戸田書店の棚にどんな本があるかとか、あるいはプラザよしだ弁当のメニューについてとかならば、相当に詳しいと自信を持って言えるのだが、そんな知識が役に立つとも思えない。(P51)
「ここに出てくる戸田書店は、かつて曲金にあった支店のことだと思います」(高木さん)
「プラザよしだ」弁当が分らなくて困っていたら、Twitterで地元の方が情報を提供してくださった。
「プラザよしださんは当時、写真真ん中辺りに映っているビルの駐輪場あたりにありました。そのビルが戸田書店で本屋の帰りに私は小学生くらいでしたが焼肉弁当が美味しくてよく親に買ってとねだった記憶があります」
地元でも人気のお店だったようだ。なお、現在その近くにはTSUTAYA静岡曲金店があるが書籍の販売は行なっていない。

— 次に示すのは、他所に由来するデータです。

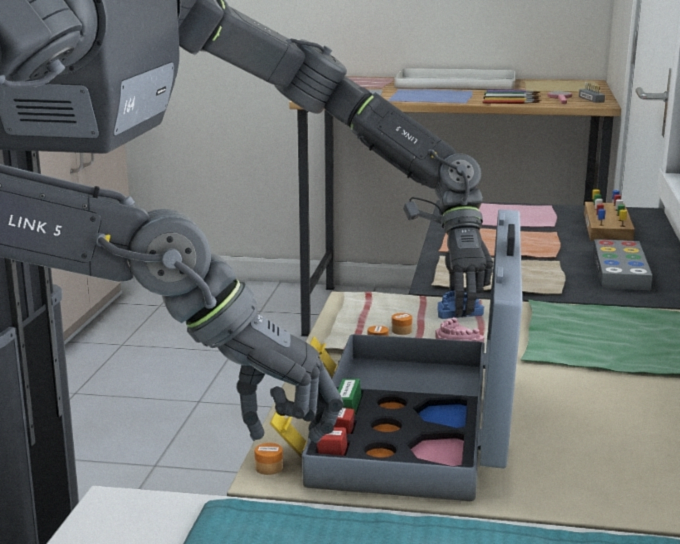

初デートでマユからファッションについてアドバイスされた鈴木は、翌日すぐに実行に移す。50ccバイクの「ジョグ」を飛ばして「流通通り」(静岡鉄道古庄駅近く)の「メガネスーパー」でコンタクトレンズを購入。「トシ・ゴトー」でスーツなどを購入。さらには、マユから「鈴木さんって、免許は持ってないんですか?」と聞かれたので、柚木(ゆのき)にある自動車学校に寄ってパンフレットを貰う。
僕にしては珍しいほど精力的に動き回ったなあという実感があった。(P68)
鈴木が住んでいた曲金の最寄り駅、静岡鉄道柚木駅を越えて北側に歩くとすぐに、静岡県自動車学校がある。鈴木は入学手続を済ませたその日に初教習を受けるほどの前のめり具合。
マユの家は静岡の中心地から徒歩圏内にあった
さて、一方のマユは「一番町」の歯科医院に勤める歯科衛生士。
「一番町は駿府城から徒歩で20分くらい。静岡の街の中心部からちょっとだけ離れた住宅街です。通勤にも便利でマンションや公園もあり、80年代は子どもがたくさんいましたね。一番町に秋山歯科医院があるかネットで調べたけど見つかりませんでした」(松本さん)
マユの実家は静岡市西部の「丸子(まりこ)」にあるが、通勤には遠いので「住吉町」の白い4階建てのハイツに住んでいる。「本通り」と「安西通り」の間あたりと、かなり特定されている。
勤務先の一番町と自宅のある住吉町は隣り町だから、通勤は徒歩で数分だっただろう。呉服町通りの商店街、遊歩道が整備されたあおい通りから1キロ程度しか離れていない。中心街の喧噪を離れた、ちょっと落ち着いた街並みだ。
児童公園のそばには、昔懐かしい駄菓子屋があり、静岡市民のソウルフード、静岡おでんも売っていた。